Dr. Laurie Rush on "Cultural Property Protection as a Force Multiplier"

Laurie Rush, and Army archaeologist who has directed the In Theater Heritage Training Program for Deploying Personnel has a very interesting piece tin the March-April edition of Military Review, Cultural Property Protection as a Force Multiplier in Stability Operations The piece focuses on the work of the Monuments officers during WWII, but has much to say about the continued importance of heritage protection today. An excerpt:

Few contest the long-term value of cultural property protection during fullspectrum operations. However, one might reasonably question its immediate benefits to Western military personnel facing hostile engagements in today’s complex conflict situations. One immediate response refers to the media battle that is an inevitable part of all modern conflict. Just as the Italians and Germans used propaganda effectively to advance their causes during the African and Italian campaigns, the terrorists and insurgents of today are often on the scene with video cameras. The British monuments program in 1943 began in part as a response to an Italian propaganda effort centering on the ancient Roman city of Cyrenica in Libya. After the ancient site changed hands from the Italians to the British and back to the Italians, the Italian government put together a propaganda campaign with the message that the British had shown no respect for the glory of ancient Rome. The Italians faked damage to the museum, photographed statues under reconstruction and added captions accusing the British of deliberately breaking them, and offered examples of graffiti written in English. The power of these materials was manifest. They helped convince the Italian people that the British had no respect for any element of Italian or Roman history and culture.

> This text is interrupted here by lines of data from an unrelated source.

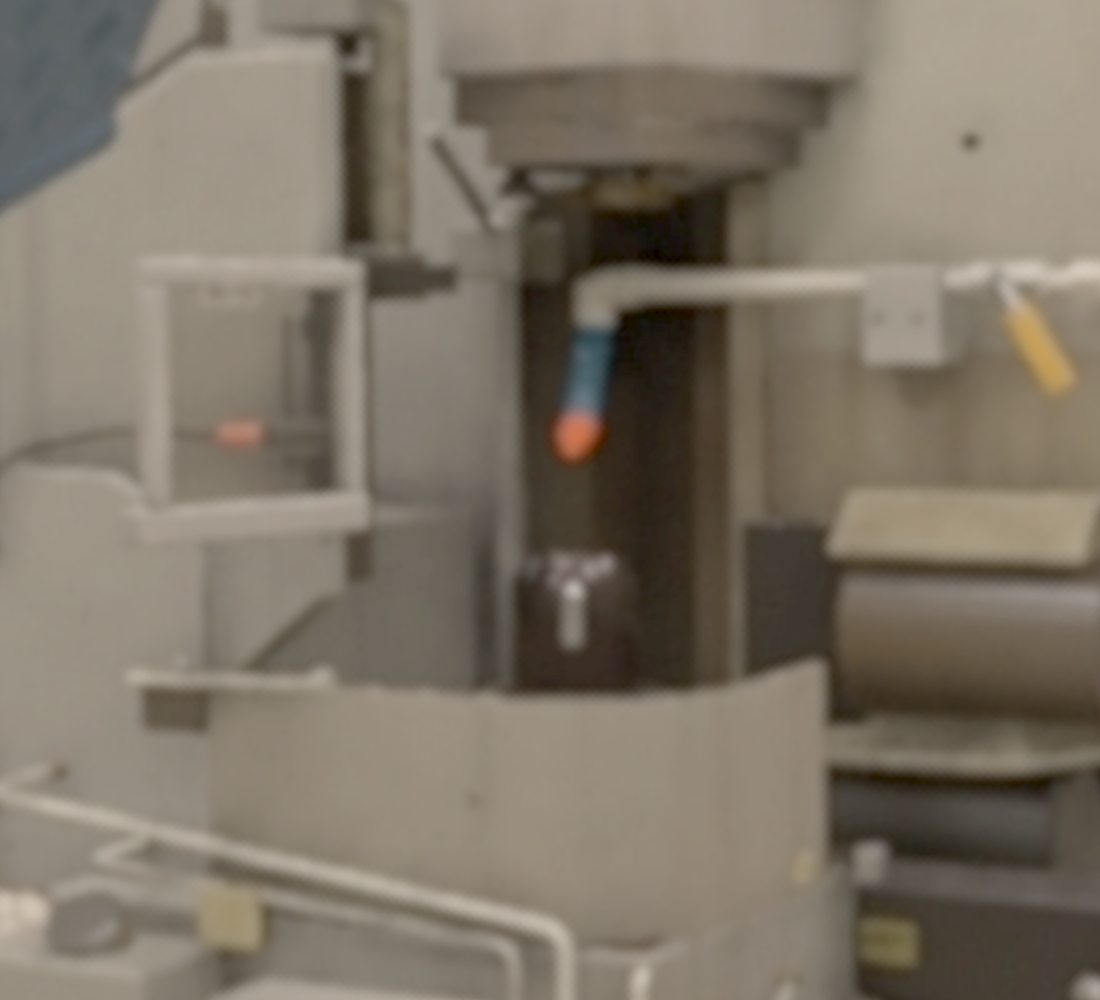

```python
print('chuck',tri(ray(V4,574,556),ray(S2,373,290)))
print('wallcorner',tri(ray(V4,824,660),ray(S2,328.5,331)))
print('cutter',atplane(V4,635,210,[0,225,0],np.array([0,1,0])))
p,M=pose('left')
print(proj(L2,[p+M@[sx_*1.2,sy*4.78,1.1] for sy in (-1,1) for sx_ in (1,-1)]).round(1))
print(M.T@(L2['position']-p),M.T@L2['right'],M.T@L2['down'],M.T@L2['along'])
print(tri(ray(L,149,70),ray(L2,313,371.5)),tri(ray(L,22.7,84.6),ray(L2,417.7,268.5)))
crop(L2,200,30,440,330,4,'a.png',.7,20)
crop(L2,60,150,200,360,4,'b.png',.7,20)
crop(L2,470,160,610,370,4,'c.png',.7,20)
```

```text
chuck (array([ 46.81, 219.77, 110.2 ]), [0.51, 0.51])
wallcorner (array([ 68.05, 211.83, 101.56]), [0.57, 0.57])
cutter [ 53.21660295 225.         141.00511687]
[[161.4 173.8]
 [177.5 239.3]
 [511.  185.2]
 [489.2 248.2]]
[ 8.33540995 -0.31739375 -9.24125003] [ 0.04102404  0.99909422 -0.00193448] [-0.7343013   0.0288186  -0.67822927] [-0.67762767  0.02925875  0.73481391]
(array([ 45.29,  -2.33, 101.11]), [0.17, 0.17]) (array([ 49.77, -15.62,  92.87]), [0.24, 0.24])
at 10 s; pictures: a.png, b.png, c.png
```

The whole piece merits a good read, highly recommended. I wonder if the protection of these sites and objects can be considered an economic, cultural or other ‘multiplier’ as well, extending the arguments and resources we might dedicate to their protection outside of conflict zones as well.

Questions or Comments? Email me at derek.fincham@gmail.com

The Fourth Annual ARCA Conference

We have just returned from Amelia and the first five weeks of the ARCA program in Amelia. Last weekend ARCA held its fourth annual conference, and the event gets better every year, a fact evidenced I think by how many folks returned to Amelia for the conference again this year. The event brings together a diverse set of talents, which is necessary given the challenges facing heritage advocates. These dangers include theft, archaeological looting, the sale of illicit objects in the market, forgery, and destruction during armed conflict. And the challenge of course when one begins a conference is to ask what one little conversation can do in the face of this heritage crime. Our hope is to take the conversation and carry it back to our work. As we know, many of these conversations focus on the Mediterranean, and the return of illicit objects there (and even the claims for more returns).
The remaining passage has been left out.